Showing posts with label garden. Show all posts
Showing posts with label garden. Show all posts

Thursday, 13 June 2013

An F-16 in our garden..


We acquire skills either in the training simulator or by repetition which, in time, initiates the same sub-conscious response under specific conditions. It's what makes us who we are.

Often accused of intolerable inattention on the roads or whenever outdoors, the sub-conscious impulse to scan the skies for whatever might catch my eye is an instilled habit. Occasionally the rewards are immeasurable.

Whilst running the dogs in our garden, as is our way each morning, routine scanning of the skies revealed a young female Falco in our Eucalyptus tree; a beacon in our area, despised by the neighbours and enjoyed by all things avian. Contemplating us quietly and then later the gangs of G. Go-away-birds, bulbuls & zosterops which mobbed her mercilessly, she spent the morning unmoved, preening & completely at ease.

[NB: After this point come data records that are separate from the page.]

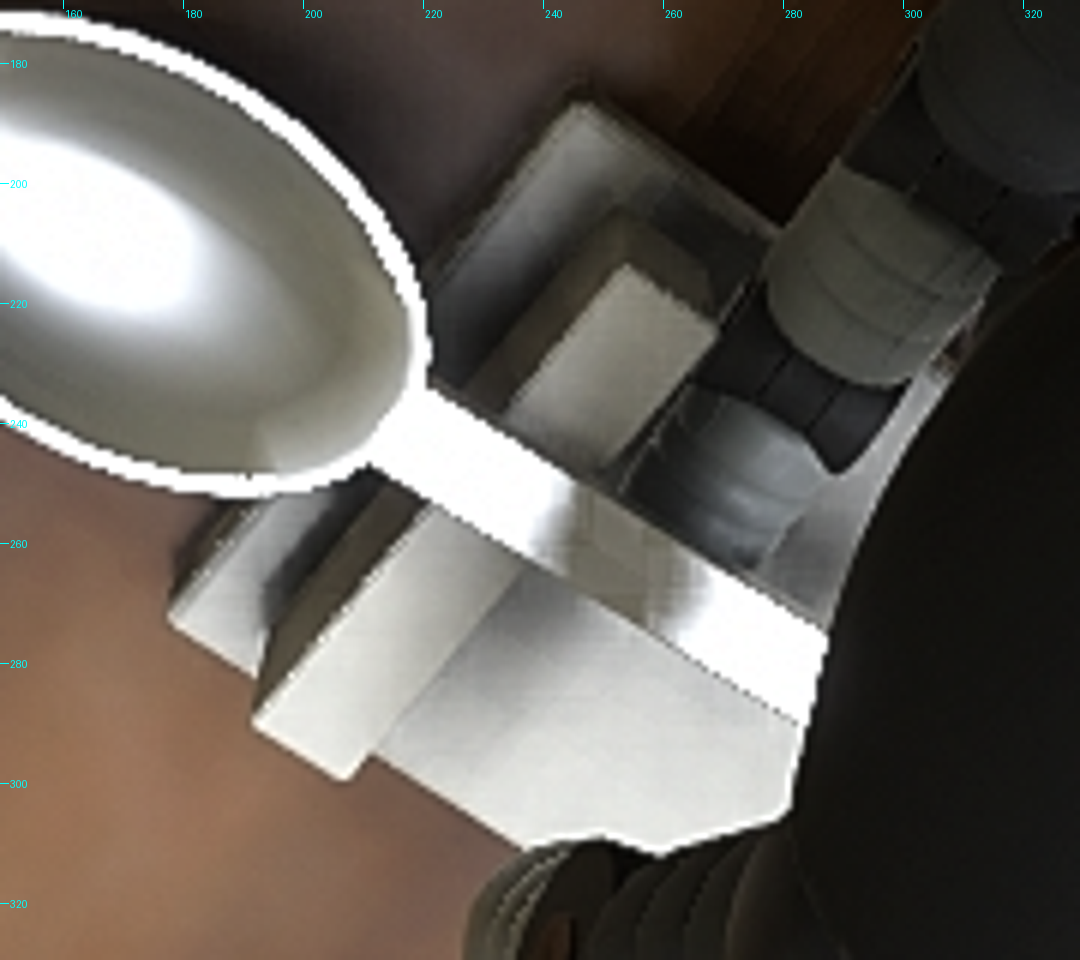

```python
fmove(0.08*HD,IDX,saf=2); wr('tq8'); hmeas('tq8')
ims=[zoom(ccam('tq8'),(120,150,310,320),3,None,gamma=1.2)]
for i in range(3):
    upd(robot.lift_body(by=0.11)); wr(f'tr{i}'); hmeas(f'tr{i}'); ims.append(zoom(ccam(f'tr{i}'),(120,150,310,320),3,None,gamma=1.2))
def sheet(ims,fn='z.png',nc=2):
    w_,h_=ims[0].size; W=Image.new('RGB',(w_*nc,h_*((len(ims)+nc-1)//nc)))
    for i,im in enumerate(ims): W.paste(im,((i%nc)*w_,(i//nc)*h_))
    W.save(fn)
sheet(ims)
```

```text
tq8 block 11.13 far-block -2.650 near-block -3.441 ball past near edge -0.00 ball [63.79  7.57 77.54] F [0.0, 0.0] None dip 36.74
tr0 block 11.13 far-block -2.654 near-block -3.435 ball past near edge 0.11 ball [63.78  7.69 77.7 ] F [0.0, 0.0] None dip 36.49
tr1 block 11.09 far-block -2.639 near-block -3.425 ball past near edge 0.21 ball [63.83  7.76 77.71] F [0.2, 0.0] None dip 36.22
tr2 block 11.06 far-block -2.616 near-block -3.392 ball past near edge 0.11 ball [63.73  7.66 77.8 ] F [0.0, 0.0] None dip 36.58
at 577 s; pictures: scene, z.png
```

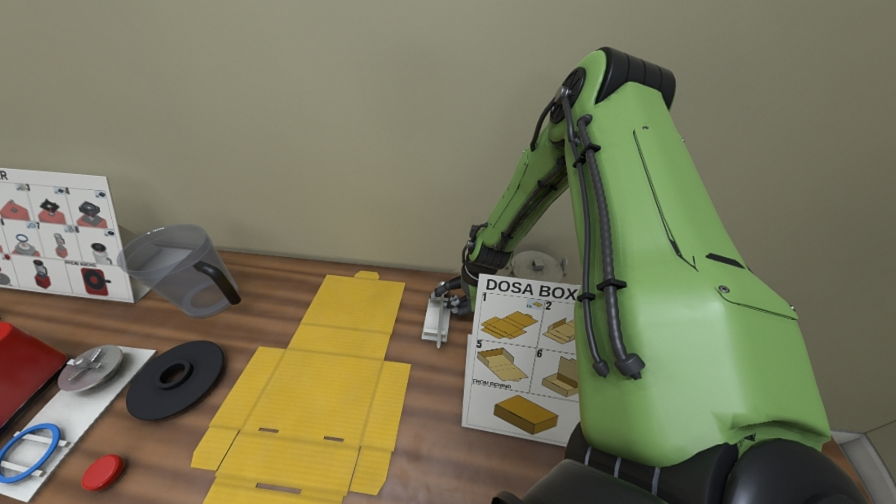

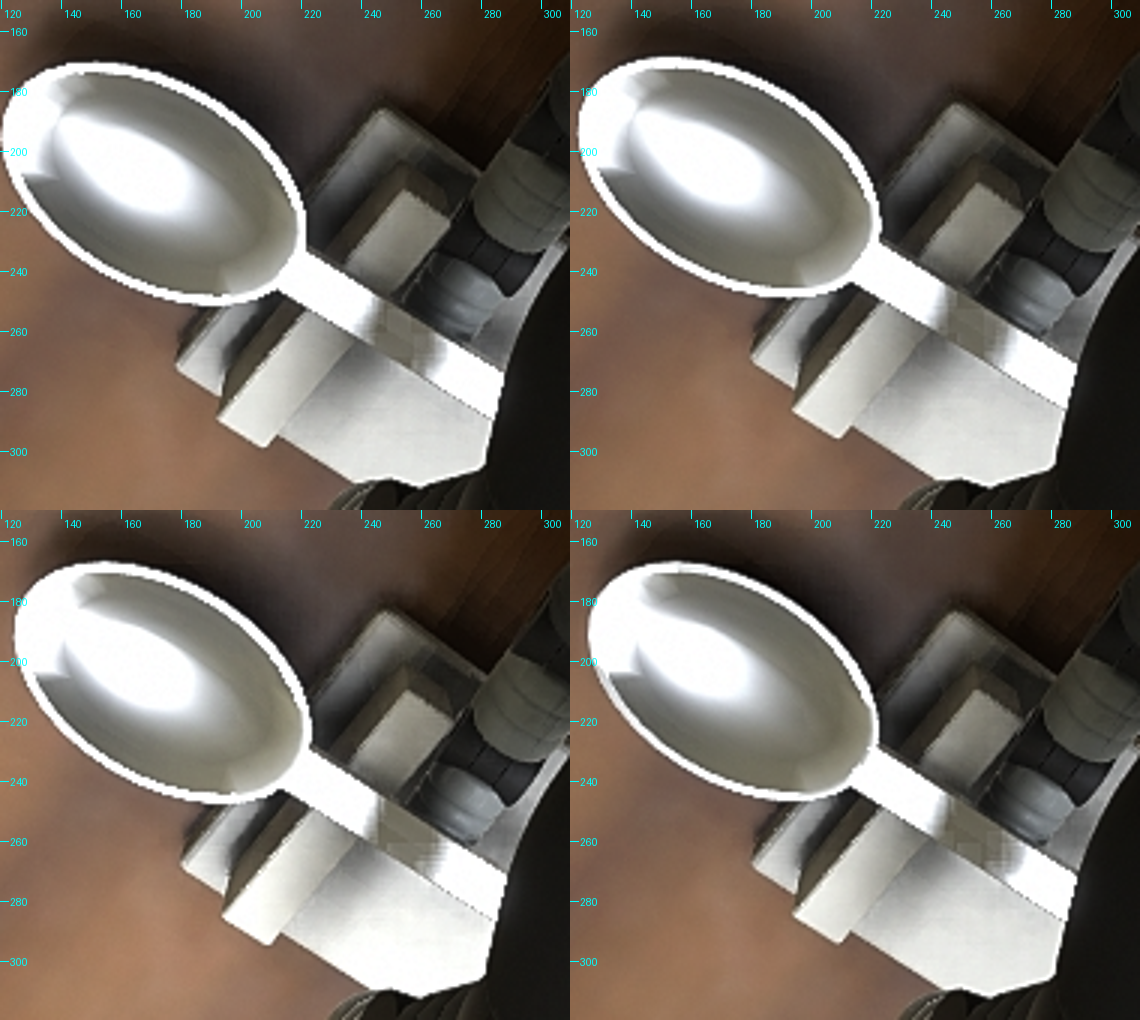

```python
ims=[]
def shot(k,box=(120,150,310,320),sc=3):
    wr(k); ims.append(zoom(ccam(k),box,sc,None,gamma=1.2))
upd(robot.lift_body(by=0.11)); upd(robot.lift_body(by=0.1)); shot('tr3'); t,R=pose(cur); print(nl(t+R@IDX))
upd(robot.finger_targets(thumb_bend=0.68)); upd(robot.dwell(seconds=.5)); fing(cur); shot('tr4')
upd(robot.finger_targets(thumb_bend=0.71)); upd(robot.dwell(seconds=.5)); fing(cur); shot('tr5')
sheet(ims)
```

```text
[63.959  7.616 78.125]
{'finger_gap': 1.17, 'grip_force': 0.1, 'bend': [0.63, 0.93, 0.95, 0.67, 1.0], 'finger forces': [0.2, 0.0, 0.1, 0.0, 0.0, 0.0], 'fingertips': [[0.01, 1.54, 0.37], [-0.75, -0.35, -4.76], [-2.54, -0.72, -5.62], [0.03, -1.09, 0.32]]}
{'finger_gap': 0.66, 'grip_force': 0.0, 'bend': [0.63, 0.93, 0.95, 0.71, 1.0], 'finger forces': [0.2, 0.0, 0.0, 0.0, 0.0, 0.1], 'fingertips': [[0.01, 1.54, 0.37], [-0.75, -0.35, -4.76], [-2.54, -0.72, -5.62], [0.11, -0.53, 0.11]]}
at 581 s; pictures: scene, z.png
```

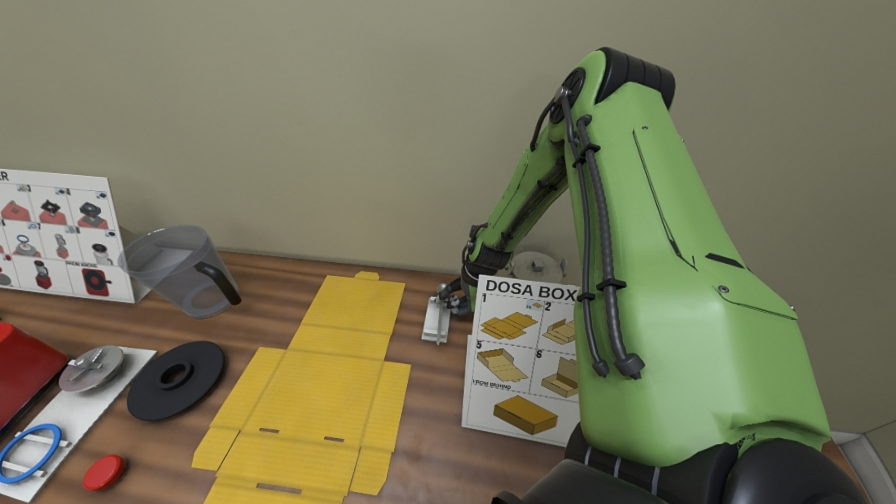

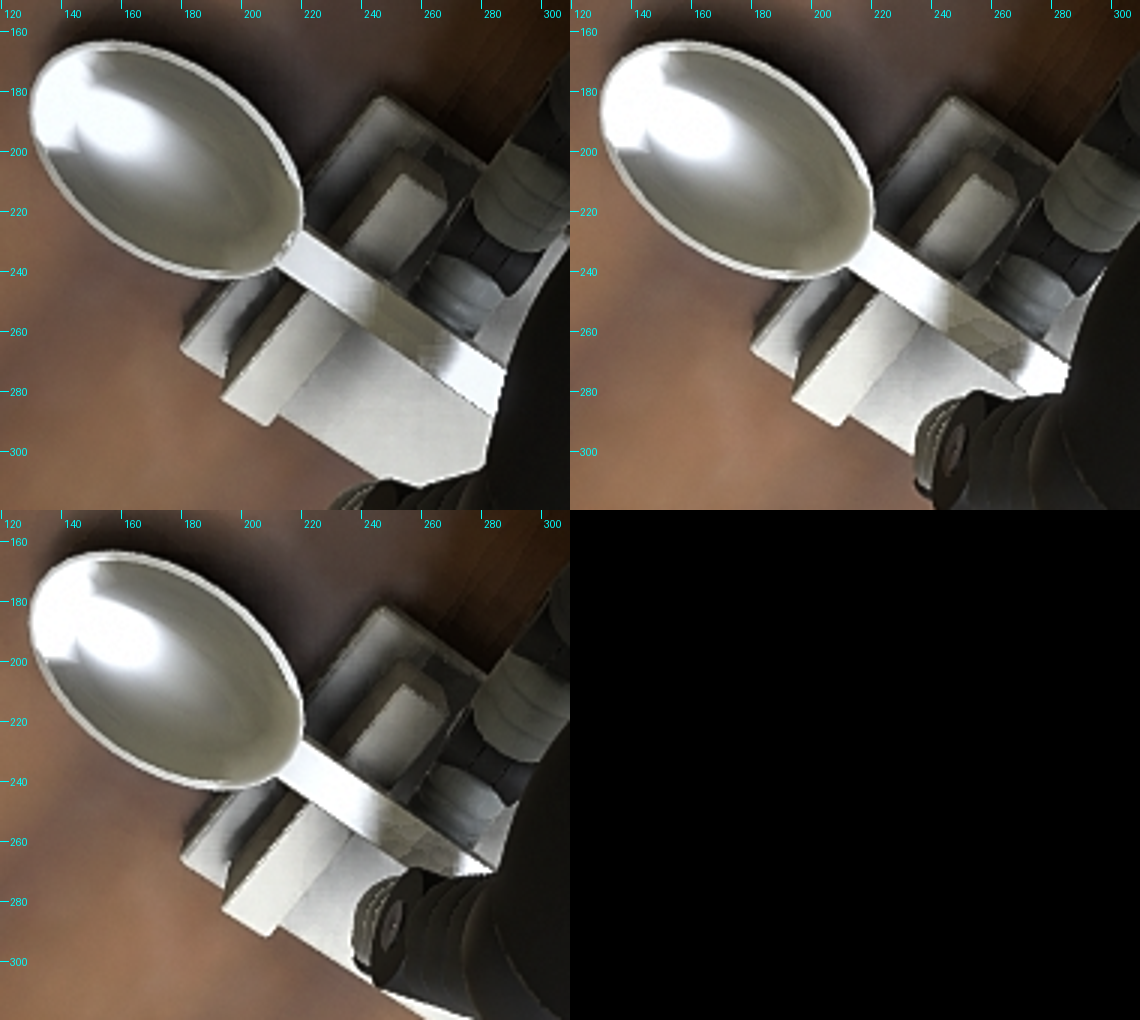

She's species 102 in our Sandton garden. Our current avian residents of shrub, scrub, bush & tree will have to look to the skies for from out-of-the-sun lurks a living Fighting Falcon on the dive for the inattentive...

Tuesday, 29 January 2013

European Nightjar - a scarce eastern race in Johannesburg


C.e.plumipes! What is fast becoming a catchphrase in local twitching parlance '...in Malcolm's Garden' was again in the limelight with the discovery of a European Nightjar, remarkable in itself but made more so by the scarcity of this bird's race. This one speaks 'Gobi'  [ie: from eastern Asia]. I'd seen this bird yesterday but under the best conditions the Caprimulgiformes (Family Caprimulgidae) or 'goat-suckers' [Don't ask me why...] are difficult to ID. Break that down further into race and it gets quite tricky.
C.e.plumipes - male

We were reasonably confident that the bird roosting in 'Malcolm's Garden' was the sandy-coloured C.e.plumipes and a male. In the hand that would have been relatively easy to confirm. Males have large white spots on the primaries. The tarsi are also more 'heavily-feathered' than the other races. Looking through the glass, however, is more difficult. The only way to confirm with any conviction that this bird was not the more common C.e.unwini was to check the barring on the upper tail which proved impossible yesterday given the bird's propensity to roost 'longitudinally' and the elevation of the slope out back.

Fortunately last night's storm didn't seem to phase the bird much and it was rediscovered, this morning, close by. Even though getting decent pictures proved interesting, we were, however, able to confirm the bird's race. An unexpected bonus and number 373 for our 2013 - 800 Challenge.